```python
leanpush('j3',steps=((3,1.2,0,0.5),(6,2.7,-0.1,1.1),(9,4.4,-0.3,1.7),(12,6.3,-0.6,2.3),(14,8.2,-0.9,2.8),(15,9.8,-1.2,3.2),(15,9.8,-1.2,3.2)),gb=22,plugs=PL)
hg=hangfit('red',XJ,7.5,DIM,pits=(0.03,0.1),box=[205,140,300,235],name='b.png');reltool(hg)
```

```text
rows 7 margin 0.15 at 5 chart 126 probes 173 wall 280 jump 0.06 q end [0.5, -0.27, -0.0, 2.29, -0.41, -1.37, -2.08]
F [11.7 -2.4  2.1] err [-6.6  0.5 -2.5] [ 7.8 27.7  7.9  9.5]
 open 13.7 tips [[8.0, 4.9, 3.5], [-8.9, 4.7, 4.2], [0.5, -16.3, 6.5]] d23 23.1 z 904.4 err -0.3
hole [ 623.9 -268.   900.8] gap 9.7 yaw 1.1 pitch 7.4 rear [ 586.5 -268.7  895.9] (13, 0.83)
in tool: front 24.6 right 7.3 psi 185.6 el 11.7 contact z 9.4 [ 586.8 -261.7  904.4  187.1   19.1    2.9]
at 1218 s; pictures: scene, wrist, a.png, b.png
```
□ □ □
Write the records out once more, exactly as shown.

```python
leanpush('j3',steps=((3,1.2,0,0.5),(6,2.7,-0.1,1.1),(9,4.4,-0.3,1.7),(12,6.3,-0.6,2.3),(14,8.2,-0.9,2.8),(15,9.8,-1.2,3.2),(15,9.8,-1.2,3.2)),gb=22,plugs=PL)
hg=hangfit('red',XJ,7.5,DIM,pits=(0.03,0.1),box=[205,140,300,235],name='b.png');reltool(hg)
```

```text
rows 7 margin 0.15 at 5 chart 126 probes 173 wall 280 jump 0.06 q end [0.5, -0.27, -0.0, 2.29, -0.41, -1.37, -2.08]
F [11.7 -2.4  2.1] err [-6.6  0.5 -2.5] [ 7.8 27.7  7.9  9.5]
 open 13.7 tips [[8.0, 4.9, 3.5], [-8.9, 4.7, 4.2], [0.5, -16.3, 6.5]] d23 23.1 z 904.4 err -0.3
hole [ 623.9 -268.   900.8] gap 9.7 yaw 1.1 pitch 7.4 rear [ 586.5 -268.7  895.9] (13, 0.83)
in tool: front 24.6 right 7.3 psi 185.6 el 11.7 contact z 9.4 [ 586.8 -261.7  904.4  187.1   19.1    2.9]
at 1218 s; pictures: scene, wrist, a.png, b.png
```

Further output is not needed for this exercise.